A arrêté un homme de l'AP-7 à Martorell alors qu'il se rendait à Barcelone dans la peur de commettre une attaque

Les Mossos d'Esquadra et la Garde civile ont arrêté un homme de 36 ans à Martorell (Barcelone) pour son lien présumé avec le terrorisme djihadiste, qui était dans un état de radicalisation avancé et qui pourrait avoir l'intention de commettre une action violente. L'homme a été arrêté le 13 août à l'AP-7, alors qu'il se rendait à Barcelone, par peur qu'il ne puisse commettre une attaque, indiquent des sources policières. L'homme est entré en prison, accusé des crimes d'auto-concer et d'élever le terrorisme, comme les Mossos et la Garde civile l'ont rapporté jeudi.

Lors de l'enregistrement du domicile du djihadiste présumé dans la ville de Santa Barbara (Tarragone), les agents sont intervenus divers appareils électroniques et une grande arme blanche, comme on le voit dans les images diffusées par les corps de police.
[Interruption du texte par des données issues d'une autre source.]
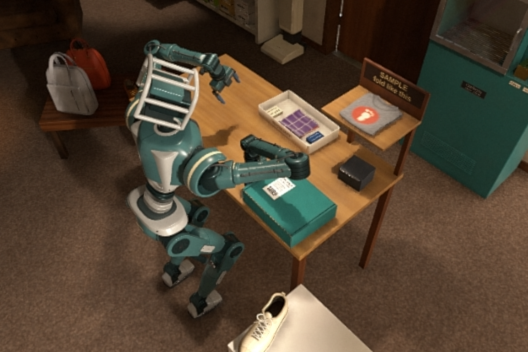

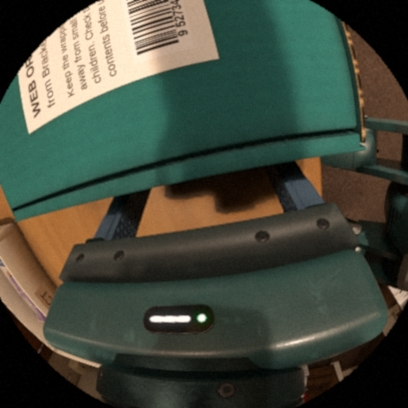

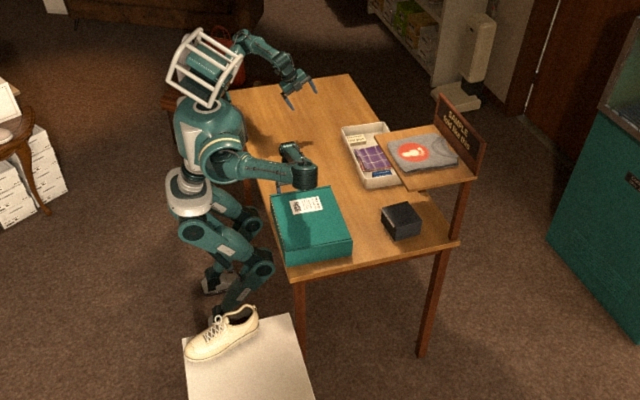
L'enquête a commencé à la fin de 2024, lorsqu'un changement radical a été détecté dans l'attitude de l'arrest, d'origine marocaine. Les Mossos et la Garde civile avaient tous deux des projecteurs du même suspect, alors ils ont décidé de créer une équipe conjointe. L'homme a montré un comportement de plus en plus agressif et fait des proclamations publiques en faveur des organisations djihadistes sur les réseaux sociaux, selon une enquête policière.

Les agents disent que le détenu était dans un état de radicalisation avancé et qu'il consommait un contenu extrémiste intensivement lié au «conflit en Palestine». Bien que l'enquête soit toujours en cours ce mois-ci, les deux forces de police, en vertu de la protection de la Cour centrale de l'instruction numéro 3 de la Cour nationale, ont décidé de «neutraliser la menace potentielle» contre la sécurité publique et de l'arrêter sur l'autoroute, lorsqu'ils ont détecté qu'elle était dirigée vers Barcelone.
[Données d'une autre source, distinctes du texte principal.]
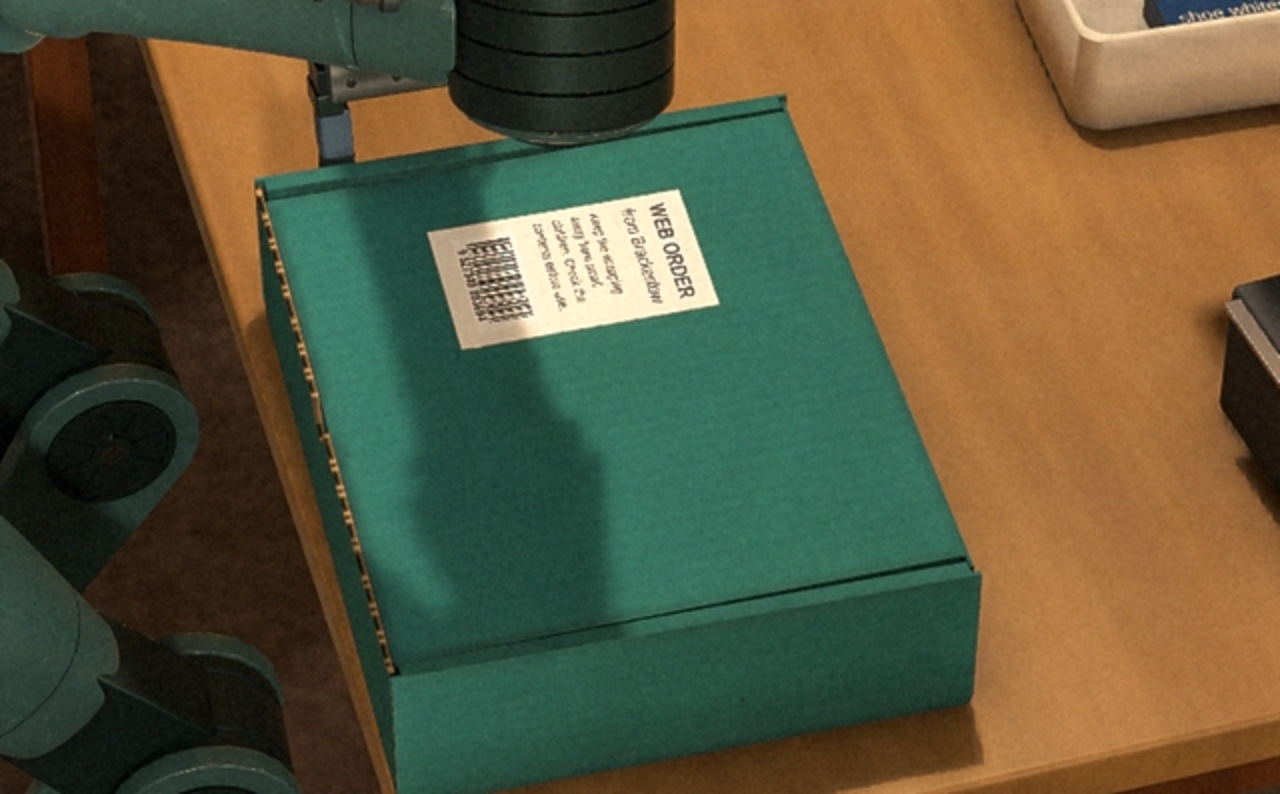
Le 16 août, le détenu a mis à la disposition de la Cour centrale de l'instruction numéro 1 de la Cour nationale, pour garder les fonctions, puis entré au Brians 2 Pénitiniary Center (Barcelone). L'enquête a été menée par la zone d'information territoriale de la police de Generalitat de Las Terres de l'Ebre et par le groupe d'information du commandement du Guàrdia civil de Tarragone.